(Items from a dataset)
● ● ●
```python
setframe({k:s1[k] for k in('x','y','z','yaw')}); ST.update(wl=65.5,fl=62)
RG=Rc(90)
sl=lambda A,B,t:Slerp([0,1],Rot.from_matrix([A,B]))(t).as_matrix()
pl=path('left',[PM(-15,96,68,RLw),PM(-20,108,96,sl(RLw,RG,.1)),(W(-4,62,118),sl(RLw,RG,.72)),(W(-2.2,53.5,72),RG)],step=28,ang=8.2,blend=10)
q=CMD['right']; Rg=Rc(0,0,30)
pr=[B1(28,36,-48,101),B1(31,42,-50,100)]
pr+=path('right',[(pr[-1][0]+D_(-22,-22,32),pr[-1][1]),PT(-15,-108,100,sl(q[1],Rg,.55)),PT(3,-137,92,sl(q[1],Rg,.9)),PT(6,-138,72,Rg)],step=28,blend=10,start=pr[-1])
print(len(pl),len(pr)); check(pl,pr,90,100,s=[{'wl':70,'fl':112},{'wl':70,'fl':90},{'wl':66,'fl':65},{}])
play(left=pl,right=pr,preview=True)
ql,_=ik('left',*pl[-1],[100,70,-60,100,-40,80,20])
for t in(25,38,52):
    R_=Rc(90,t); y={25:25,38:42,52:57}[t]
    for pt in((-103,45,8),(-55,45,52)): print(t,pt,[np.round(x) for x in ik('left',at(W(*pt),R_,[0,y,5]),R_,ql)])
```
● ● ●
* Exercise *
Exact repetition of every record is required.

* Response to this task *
```python
setframe({k:s1[k] for k in('x','y','z','yaw')}); ST.update(wl=65.5,fl=62)
RG=Rc(90)
sl=lambda A,B,t:Slerp([0,1],Rot.from_matrix([A,B]))(t).as_matrix()
pl=path('left',[PM(-15,96,68,RLw),PM(-20,108,96,sl(RLw,RG,.1)),(W(-4,62,118),sl(RLw,RG,.72)),(W(-2.2,53.5,72),RG)],step=28,ang=8.2,blend=10)
q=CMD['right']; Rg=Rc(0,0,30)
pr=[B1(28,36,-48,101),B1(31,42,-50,100)]
pr+=path('right',[(pr[-1][0]+D_(-22,-22,32),pr[-1][1]),PT(-15,-108,100,sl(q[1],Rg,.55)),PT(3,-137,92,sl(q[1],Rg,.9)),PT(6,-138,72,Rg)],step=28,blend=10,start=pr[-1])
print(len(pl),len(pr)); check(pl,pr,90,100,s=[{'wl':70,'fl':112},{'wl':70,'fl':90},{'wl':66,'fl':65},{}])
play(left=pl,right=pr,preview=True)
ql,_=ik('left',*pl[-1],[100,70,-60,100,-40,80,20])
for t in(25,38,52):
    R_=Rc(90,t); y={25:25,38:42,52:57}[t]
    for pt in((-103,45,8),(-55,45,52)): print(t,pt,[np.round(x) for x in ik('left',at(W(*pt),R_,[0,y,5]),R_,ql)])
```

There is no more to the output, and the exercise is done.